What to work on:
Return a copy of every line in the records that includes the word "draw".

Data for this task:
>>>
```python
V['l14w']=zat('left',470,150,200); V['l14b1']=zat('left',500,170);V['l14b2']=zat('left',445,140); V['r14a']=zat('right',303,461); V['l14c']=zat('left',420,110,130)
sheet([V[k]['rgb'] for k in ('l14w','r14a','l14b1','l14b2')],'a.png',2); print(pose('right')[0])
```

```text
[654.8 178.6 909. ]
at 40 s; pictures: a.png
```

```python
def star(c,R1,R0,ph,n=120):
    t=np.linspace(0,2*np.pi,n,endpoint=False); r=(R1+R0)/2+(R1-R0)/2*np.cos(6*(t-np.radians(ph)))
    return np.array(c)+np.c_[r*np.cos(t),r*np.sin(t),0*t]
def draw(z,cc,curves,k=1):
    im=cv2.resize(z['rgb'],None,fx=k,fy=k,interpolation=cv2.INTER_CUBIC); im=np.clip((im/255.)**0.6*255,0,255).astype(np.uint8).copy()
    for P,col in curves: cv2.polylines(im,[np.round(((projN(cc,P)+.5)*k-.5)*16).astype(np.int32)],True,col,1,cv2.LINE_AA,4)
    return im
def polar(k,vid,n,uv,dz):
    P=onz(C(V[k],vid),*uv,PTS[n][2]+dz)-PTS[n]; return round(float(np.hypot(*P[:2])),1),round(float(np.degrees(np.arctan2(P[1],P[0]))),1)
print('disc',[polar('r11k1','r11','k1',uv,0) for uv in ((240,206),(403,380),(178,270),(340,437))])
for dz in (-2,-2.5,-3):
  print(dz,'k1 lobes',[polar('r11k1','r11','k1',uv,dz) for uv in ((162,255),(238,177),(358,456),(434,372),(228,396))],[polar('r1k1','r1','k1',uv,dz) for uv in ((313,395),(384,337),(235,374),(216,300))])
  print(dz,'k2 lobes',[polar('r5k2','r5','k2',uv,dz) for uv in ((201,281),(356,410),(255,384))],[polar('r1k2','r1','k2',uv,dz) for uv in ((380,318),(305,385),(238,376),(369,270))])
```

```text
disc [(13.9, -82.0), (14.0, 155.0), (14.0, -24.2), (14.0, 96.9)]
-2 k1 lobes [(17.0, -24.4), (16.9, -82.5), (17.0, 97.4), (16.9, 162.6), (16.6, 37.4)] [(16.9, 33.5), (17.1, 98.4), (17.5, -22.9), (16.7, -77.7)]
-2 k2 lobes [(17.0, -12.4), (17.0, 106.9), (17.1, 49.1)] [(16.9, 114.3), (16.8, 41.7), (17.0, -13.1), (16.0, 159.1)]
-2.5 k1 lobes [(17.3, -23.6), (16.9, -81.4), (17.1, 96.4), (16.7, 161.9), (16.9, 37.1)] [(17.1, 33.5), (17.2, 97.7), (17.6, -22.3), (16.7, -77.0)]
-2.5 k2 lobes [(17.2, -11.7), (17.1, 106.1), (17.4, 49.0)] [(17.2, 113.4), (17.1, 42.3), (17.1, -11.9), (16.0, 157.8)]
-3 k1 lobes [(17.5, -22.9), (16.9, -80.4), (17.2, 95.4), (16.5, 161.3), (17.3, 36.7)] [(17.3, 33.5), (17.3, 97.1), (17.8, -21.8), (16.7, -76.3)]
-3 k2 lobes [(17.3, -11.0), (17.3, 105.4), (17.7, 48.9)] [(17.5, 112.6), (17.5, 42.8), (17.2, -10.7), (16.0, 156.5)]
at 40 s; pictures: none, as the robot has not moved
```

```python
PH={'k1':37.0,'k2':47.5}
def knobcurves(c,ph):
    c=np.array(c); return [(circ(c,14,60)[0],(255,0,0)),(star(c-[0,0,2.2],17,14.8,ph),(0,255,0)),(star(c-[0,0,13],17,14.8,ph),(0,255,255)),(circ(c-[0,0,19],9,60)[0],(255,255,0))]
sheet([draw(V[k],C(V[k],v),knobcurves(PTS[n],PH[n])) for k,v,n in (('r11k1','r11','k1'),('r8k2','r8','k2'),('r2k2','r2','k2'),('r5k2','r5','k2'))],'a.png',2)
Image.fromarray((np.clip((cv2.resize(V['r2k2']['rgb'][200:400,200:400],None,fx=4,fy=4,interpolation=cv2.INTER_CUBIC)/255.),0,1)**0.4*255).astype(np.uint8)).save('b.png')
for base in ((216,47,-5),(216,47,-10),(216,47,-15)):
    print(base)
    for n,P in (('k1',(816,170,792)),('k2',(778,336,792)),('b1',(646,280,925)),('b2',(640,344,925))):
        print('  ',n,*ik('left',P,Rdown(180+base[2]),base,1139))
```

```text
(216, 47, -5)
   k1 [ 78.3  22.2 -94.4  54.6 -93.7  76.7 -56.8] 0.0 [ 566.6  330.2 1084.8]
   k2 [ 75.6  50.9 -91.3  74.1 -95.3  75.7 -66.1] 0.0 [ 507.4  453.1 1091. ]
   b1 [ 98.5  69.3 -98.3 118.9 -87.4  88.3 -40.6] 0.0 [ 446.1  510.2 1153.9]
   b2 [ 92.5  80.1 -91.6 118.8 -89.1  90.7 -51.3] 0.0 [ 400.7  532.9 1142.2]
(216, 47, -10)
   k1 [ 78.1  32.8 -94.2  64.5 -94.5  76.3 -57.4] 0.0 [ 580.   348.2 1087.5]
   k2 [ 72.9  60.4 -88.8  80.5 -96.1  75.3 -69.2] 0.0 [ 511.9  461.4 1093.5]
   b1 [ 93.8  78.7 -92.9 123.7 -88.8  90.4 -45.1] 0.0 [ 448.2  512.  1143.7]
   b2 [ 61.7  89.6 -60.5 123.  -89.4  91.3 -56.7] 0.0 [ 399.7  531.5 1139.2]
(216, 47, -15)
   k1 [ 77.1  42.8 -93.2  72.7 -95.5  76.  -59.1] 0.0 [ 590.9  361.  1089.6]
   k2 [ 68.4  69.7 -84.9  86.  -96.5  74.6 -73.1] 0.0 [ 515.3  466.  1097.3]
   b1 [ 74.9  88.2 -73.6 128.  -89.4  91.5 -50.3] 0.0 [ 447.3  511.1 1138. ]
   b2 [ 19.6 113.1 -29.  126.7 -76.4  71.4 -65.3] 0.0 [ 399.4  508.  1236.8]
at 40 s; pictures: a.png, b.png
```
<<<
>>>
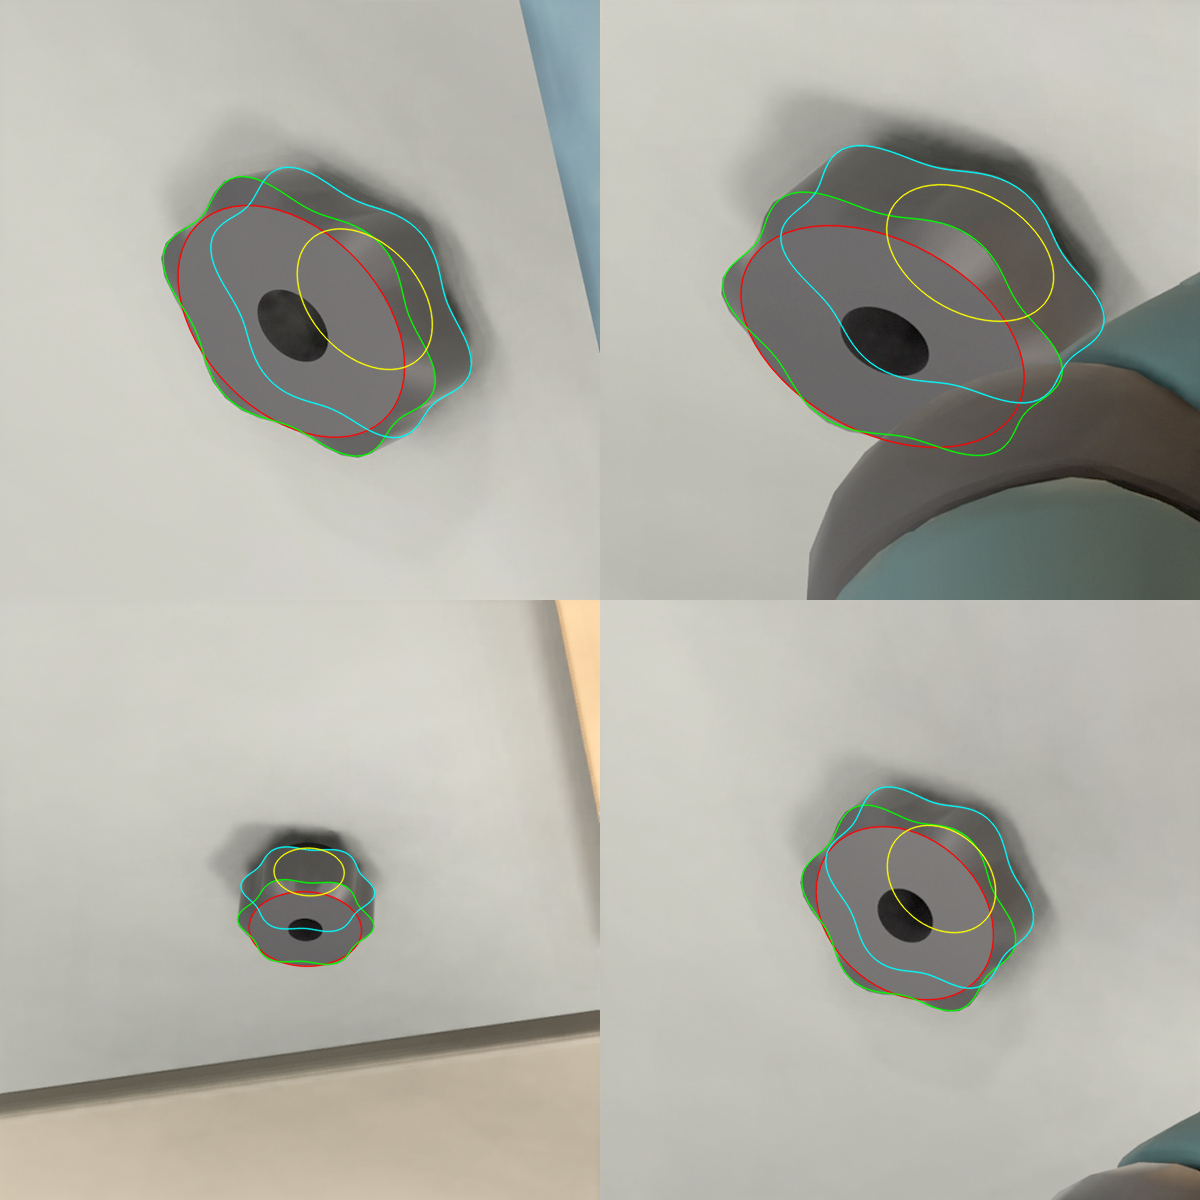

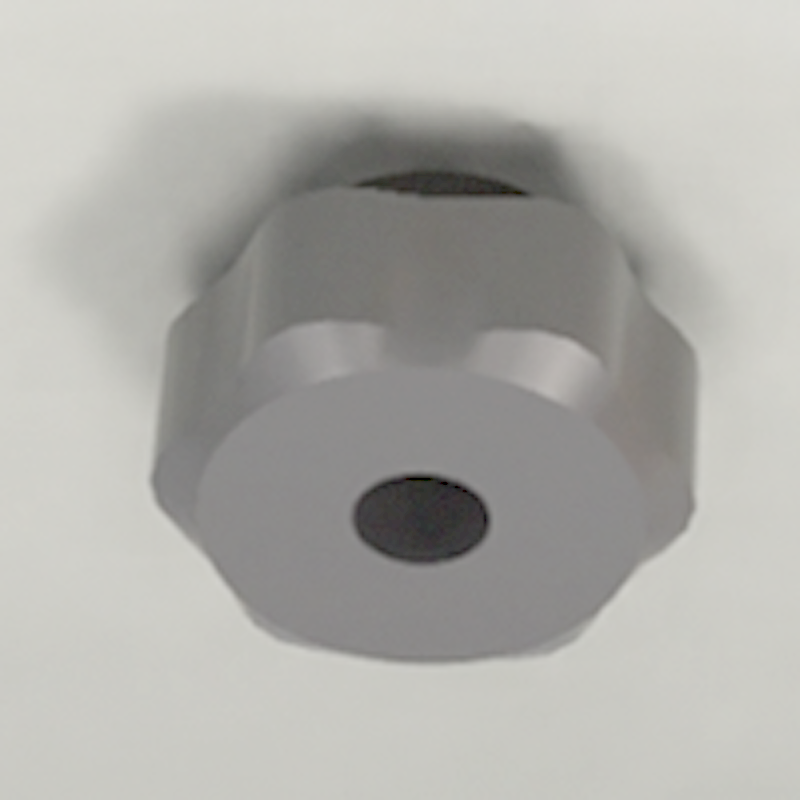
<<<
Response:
def draw(z,cc,curves,k=1):
sheet([draw(V[k],C(V[k],v),knobcurves(PTS[n],PH[n])) for k,v,n in (('r11k1','r11','k1'),('r8k2','r8','k2'),('r2k2','r2','k2'),('r5k2','r5','k2'))],'a.png',2)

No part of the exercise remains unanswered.